From this, Thurston was able to kick to Billy Slater, setting up the first four-pointer which Thurston also converted to make the score 8–2. A try attempt by Cooper Cronk was controversially disallowed by the video referee, who ruled Isaac Luke had been able to stop the ball coming into contact with the in-goal grass while also giving New Zealand a penalty against Andrew Fifita for 'driving' Luke. Cronk didn't have to wait long to score though, as a few minutes later Darius Boyd got around Whare and raced down the wing before putting in a miss-kicked grubber which Cronk managed to find to go over and score despite a desperate Kevin Locke tackle. Thurston kicked his 3rd goal from 3 attempts to take the score out to 14–2. Thurston's conversion of Cronk's try saw him overtake Michael Cronin as Australia's highest point scorer in test match football. Manu Vatuvei's attacking run for New Zealand saw him pushed over the sideline 5 metres out by 5 desperate Australian defenders, and an offside penalty at the 35 minute mark gave Thurston another kick to bring the score out to 16–2 at halftime.

===Second half===
Billy Slater opened the scoring on the first set of the second half, thanks to break by captain Cameron Smith who passed outside to Thurston who found Darius Boyd who raced down the sideline and found Slater in support as Kiwi fullback Kevin Locke loomed in defence. This gave Thurston another chance to convert and bring the score to 22–2. A charge-down by Ben Matulino and regather from Sonny Bill Williams led to New Zealand beginning attack at halfway. More potential attack from the Kiwis was defused easily by the Australians, until a New Zealand grubber gave possession back to the Australians. A flick offload from Josh Papalii led to a chip kick from Brett Morris, regathered and then re-kicked by Jarryd Hayne led to a sliding Morris try. A conversion by Thurston brought the score out to 28–2. Both teams were having issues with the geography of the ground, as Morris collided with the signage during his try and a flying Manu Vatuvei landed awkwardly on the concrete surrounding the field. Australia's control of the game led to the New Zealanders forced into defense of their own line, defusing Australia's attack but not managing any successful attack of their own.
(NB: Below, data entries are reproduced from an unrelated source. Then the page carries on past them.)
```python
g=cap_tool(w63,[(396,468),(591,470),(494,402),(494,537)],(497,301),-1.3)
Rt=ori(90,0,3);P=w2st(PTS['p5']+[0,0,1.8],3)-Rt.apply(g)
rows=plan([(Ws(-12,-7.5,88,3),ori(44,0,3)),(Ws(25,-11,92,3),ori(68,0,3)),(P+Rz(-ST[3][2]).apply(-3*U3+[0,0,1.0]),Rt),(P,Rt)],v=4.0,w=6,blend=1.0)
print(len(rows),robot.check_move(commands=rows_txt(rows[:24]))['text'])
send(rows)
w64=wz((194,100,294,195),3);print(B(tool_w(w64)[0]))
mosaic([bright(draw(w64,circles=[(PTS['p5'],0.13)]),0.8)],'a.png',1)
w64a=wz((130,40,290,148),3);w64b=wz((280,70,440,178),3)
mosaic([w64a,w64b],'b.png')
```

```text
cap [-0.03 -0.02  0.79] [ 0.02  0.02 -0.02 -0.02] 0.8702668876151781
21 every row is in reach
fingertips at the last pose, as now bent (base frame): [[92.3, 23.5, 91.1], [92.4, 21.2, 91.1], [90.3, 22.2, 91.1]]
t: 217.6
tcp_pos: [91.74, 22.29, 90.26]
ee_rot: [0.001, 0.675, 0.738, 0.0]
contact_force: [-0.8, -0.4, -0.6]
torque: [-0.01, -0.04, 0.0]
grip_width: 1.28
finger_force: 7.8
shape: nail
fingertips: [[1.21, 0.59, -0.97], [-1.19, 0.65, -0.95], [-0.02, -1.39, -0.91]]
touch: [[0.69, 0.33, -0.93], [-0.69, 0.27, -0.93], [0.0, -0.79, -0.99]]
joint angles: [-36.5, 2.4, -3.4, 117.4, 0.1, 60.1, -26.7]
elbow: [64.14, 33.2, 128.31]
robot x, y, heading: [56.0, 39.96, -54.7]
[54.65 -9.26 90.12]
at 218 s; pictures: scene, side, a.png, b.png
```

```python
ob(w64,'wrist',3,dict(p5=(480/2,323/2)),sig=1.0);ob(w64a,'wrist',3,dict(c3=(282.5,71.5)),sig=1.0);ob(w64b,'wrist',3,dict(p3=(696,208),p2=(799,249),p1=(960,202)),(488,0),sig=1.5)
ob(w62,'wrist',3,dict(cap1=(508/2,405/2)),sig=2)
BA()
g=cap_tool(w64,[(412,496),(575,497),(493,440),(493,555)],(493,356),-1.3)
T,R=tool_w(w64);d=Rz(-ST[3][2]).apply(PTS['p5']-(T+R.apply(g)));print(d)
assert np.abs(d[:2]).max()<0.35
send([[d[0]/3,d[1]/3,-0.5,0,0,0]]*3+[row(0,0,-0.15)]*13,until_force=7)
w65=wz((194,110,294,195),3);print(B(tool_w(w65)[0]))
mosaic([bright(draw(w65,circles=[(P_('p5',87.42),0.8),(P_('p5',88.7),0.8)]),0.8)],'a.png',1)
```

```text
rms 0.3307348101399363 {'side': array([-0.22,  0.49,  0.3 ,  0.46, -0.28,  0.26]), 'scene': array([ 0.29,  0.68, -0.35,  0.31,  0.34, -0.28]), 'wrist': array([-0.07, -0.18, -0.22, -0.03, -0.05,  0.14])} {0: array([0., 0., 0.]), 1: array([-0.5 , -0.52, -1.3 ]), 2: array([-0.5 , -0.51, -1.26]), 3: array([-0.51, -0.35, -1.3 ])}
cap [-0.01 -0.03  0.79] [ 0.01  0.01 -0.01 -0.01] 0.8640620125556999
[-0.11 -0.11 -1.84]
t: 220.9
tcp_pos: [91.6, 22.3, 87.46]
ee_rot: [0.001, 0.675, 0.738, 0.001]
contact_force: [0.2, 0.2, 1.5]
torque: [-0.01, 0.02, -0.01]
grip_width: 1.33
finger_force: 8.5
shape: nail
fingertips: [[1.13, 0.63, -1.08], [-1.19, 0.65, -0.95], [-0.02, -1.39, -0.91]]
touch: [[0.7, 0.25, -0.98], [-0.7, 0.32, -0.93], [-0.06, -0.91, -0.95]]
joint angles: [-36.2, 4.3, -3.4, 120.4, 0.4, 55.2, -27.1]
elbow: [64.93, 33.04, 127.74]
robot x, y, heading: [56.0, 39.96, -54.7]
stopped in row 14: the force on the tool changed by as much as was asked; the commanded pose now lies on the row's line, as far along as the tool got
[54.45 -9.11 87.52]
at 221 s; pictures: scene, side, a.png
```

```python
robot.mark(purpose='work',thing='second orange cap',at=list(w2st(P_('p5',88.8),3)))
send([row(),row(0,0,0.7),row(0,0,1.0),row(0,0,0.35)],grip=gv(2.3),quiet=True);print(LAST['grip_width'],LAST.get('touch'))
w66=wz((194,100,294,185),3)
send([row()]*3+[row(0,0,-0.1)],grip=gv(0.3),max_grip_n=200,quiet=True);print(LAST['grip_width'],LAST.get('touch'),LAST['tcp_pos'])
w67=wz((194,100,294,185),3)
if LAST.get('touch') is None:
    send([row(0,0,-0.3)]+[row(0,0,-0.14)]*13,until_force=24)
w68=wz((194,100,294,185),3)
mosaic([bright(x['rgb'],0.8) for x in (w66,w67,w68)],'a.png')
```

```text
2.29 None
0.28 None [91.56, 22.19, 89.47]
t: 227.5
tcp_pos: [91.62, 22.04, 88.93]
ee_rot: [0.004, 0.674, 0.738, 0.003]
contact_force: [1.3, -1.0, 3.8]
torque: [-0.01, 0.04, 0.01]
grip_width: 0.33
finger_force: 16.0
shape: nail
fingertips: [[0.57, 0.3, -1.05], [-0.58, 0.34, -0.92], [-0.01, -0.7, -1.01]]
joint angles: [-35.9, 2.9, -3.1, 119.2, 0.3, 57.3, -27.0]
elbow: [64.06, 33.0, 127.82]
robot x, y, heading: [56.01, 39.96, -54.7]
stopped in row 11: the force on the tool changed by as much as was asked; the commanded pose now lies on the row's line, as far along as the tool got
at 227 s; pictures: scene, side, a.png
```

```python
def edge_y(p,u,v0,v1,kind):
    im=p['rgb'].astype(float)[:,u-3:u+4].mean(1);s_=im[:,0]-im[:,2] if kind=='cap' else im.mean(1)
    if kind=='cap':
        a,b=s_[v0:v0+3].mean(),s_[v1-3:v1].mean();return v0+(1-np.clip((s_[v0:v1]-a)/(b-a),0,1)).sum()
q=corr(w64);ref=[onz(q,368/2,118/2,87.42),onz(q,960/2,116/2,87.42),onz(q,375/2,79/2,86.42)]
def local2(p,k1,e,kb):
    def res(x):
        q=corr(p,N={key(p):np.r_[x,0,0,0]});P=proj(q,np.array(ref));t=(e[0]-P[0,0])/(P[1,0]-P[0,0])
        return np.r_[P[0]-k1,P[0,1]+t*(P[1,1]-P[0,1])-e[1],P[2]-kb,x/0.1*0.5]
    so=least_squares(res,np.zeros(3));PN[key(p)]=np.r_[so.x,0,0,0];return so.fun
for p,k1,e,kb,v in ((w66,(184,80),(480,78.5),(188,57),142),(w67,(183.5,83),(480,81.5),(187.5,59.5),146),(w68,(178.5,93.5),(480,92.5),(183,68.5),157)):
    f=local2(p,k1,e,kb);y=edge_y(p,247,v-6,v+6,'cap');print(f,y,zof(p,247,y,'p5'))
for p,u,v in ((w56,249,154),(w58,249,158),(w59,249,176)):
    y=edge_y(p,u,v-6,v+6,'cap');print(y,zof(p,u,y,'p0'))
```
A near 100 metre try by Morris, thanks to a 70-metre intercept run by Hayne, and conversion by Thurston made the score 34–2 with eight minutes to go.

===Details===

| FB | 1 | Kevin Locke |
| RW | 2 | Roger Tuivasa-Sheck |
| LC | 3 | Dean Whare |
| RC | 4 | Bryson Goodwin |
| LW | 5 | Manu Vatuvei |
| SO | 6 | Kieran Foran |
| SH | 7 | Shaun Johnson |
| PR | 8 | Jared Waerea-Hargreaves |
| HK | 9 | Isaac Luke |
| PR | 10 | Jesse Bromwich |
| SR | 11 | Simon Mannering (c) |
| SR | 12 | Sonny Bill Williams |
| LF | 13 | Elijah Taylor |
Substitutions:
| IC | 14 | Frank-Paul Nu'uausala |
| IC | 15 | Sam Kasiano |
| IC | 16 | Ben Matulino |
| IC | 17 | Alex Glenn |
Coach:
NZL Stephen Kearney
| FB | 1 | Billy Slater |
| RW | 2 | Brett Morris |
| RC | 3 | Greg Inglis |
| LC | 4 | Jarryd Hayne |
| LW | 5 | Darius Boyd |
| SO | 6 | Johnathan Thurston |
| SH | 7 | Cooper Cronk |
| PR | 8 | Matt Scott |
| HK | 9 | Cameron Smith (c) |
| PR | 10 | James Tamou |
| SR | 11 | Greg Bird |
| SR | 12 | Sam Thaiday |
| LF | 13 | Paul Gallen |
Substitutions:
| IC | 14 | Daly Cherry-Evans |
| IC | 15 | Josh Papalii |
| IC | 16 | Andrew Fifita |
| IC | 17 | Corey Parker |
Coach:
AUS Tim Sheens

==Post-match==
Australian scrum half back Johnathan Thurston was named the final's man-of-the-match, his fourth such award of the tournament. His conversion of Cronk's first half try also broke Mick Cronin's 31-year-old record of 309 Test points for the Kangaroos. The 32-point margin set a new record for heaviest victory in a final, eclipsing Australia's 40–12 victory over the Kiwis in the same stadium in 2000.